For Blackburn-Philip, time spent in the garden provides more than healthy, fresh food; it fosters community.

“It gives you your roots. There’s a sense of happiness, completion and alignment with why you’re here,” they say. “There’s joy, confidence and empowerment in sharing different practices and paradigms.”

He adds that the history of forced migration and agricultural labour has impacted many people in his communities, affecting access to traditional foods and their sense of belonging in a farming environment. The Sankofa project highlights resilience and survival of these communities by reconnecting people with the land and each other.

“It brings a lot of awareness to people — a reminder that we come from knowledgeable, intelligent, land-changing peoples. Some were brought here forcibly, yet were able to learn from the land in relation to Indigenous peoples and survived for hundreds of years.

“This nation-to-nation relationship connects us and allows us to share ancestral knowledge of seeds and techniques — and even discover commonalities.”

The next generation

A portrait of Isabelle standing in a bamboo forest. Isabelle Guillard

For high-school art teacher Isabelle Guillard, BFA 98, PhD 23, connecting youth with nature is essential. At Curé-Antoine-Labelle high school in Laval, her students have created an eco-art garden that features flower beds, a nursery with edible plants and a sculpture composed of willow arches.

Students from the school’s art, science and special-education classes participate in growing and learning about the plants, but the space also provides a refuge from a busy academic life.

“It’s nice to be outside the walls of the classroom,” says Guillard, a 2020 Concordia Public Scholar. “The garden is the only space at school to recuperate!”

Students work collaboratively with a team of teachers led by Guillard, a visual artist whose doctoral research at Concordia explored the value of outdoor education for teenagers.

While integrating the approach at the secondary level can be challenging, she is optimistic about the positive health impacts.

“Our kids need experiences that allow them to develop their creativity, express themselves and accomplish things on their own,” she says.

“By communicating and creating links with the people and environment around us, we develop confidence in ourselves and in our abilities, and we develop a sense of responsibility. It makes students aware of their impact.”

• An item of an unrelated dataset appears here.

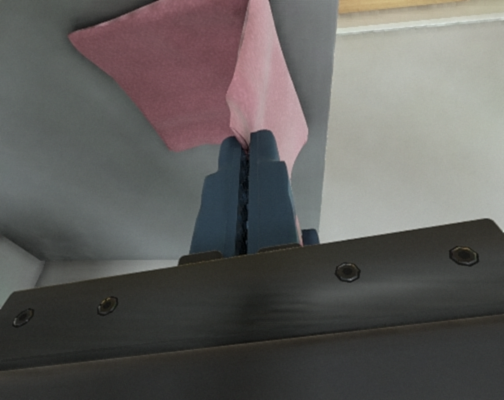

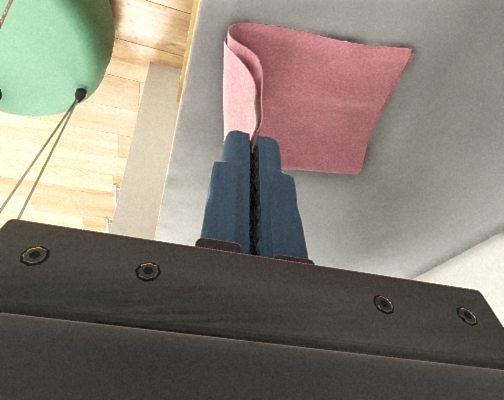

A headshot of Emma Despland. Emma Despland

Emma Despland, a professor in Concordia’s Department of Biology, has witnessed first-hand how early nature connectedness benefits young adults. She notes that many first-year students enter the program with a passion for conservation, yet are unable to identify common plants and trees in the real world.

“Students come in passionate about the natural world and species extinction, but a lot of their knowledge is theoretical. You take them outside and ask them to identify a tree, and they haven’t had that experience,” she says. “That limited understanding of biology affects their employment opportunities. It’s an education gap that we assume people are getting through childhood — but they’re not.”

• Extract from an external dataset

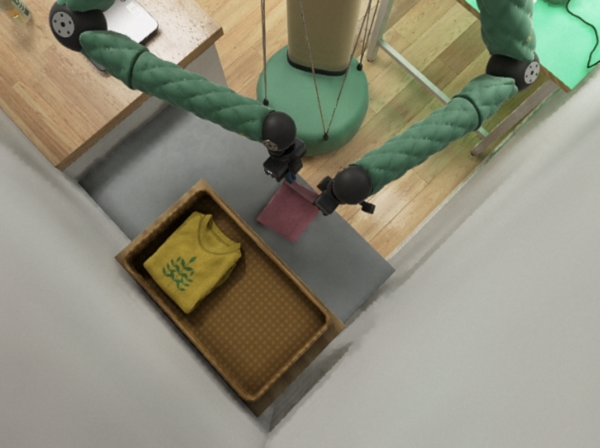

In response, Despland and student researchers Ashley Spanier-Levasseur and Lindsay Doyle, BA 23, turned a study on nature connectedness into a community outreach project. Joining forces with city-run day camps, the Finding Urban Nature (F.U.N.) project unites Montreal youth with urban greenspaces. Many participants have never experienced nature walks or insect and fauna observation.

“We are bringing kids outside, showing them the urban gardening we’re doing on campus, inviting them to touch a tree, feed some birds,” Despland explains. “Many kids, especially those living in the city, have not had this experience.”

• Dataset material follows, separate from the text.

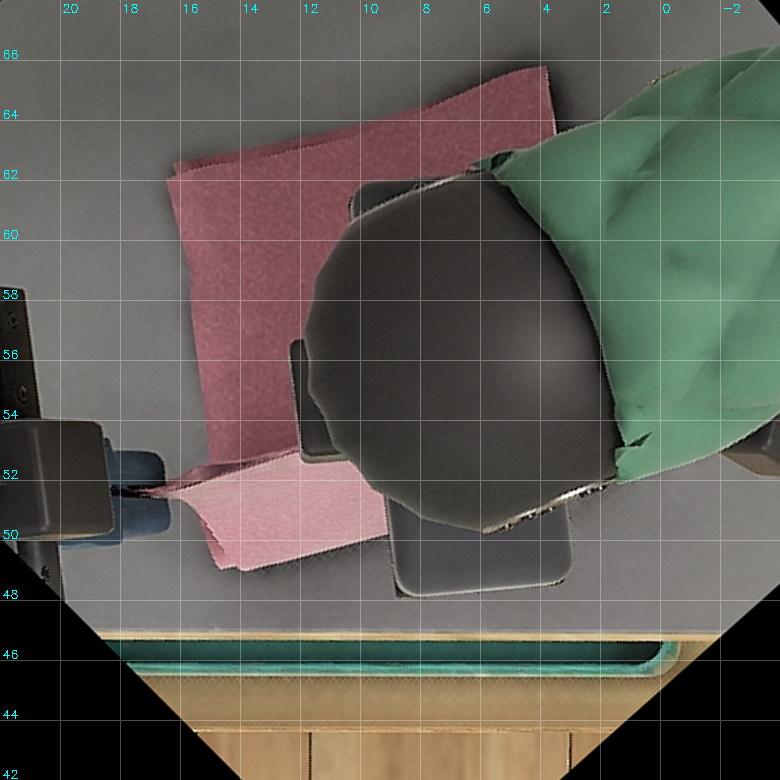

She highlights the invaluable physical, mental and social health benefits of outdoor activities for children and youth, though stresses that limited access to these opportunities can lead to serious repercussions.

“We are experiencing negative health impacts from an unnatural lifestyle that cuts us off from the natural world. The negative health effects related to being sedentary include mental-health issues and more,” says Despland. “From a developmental perspective, what people experience as children will influence their overall health later on.

“We cannot silo health — we are all connected.”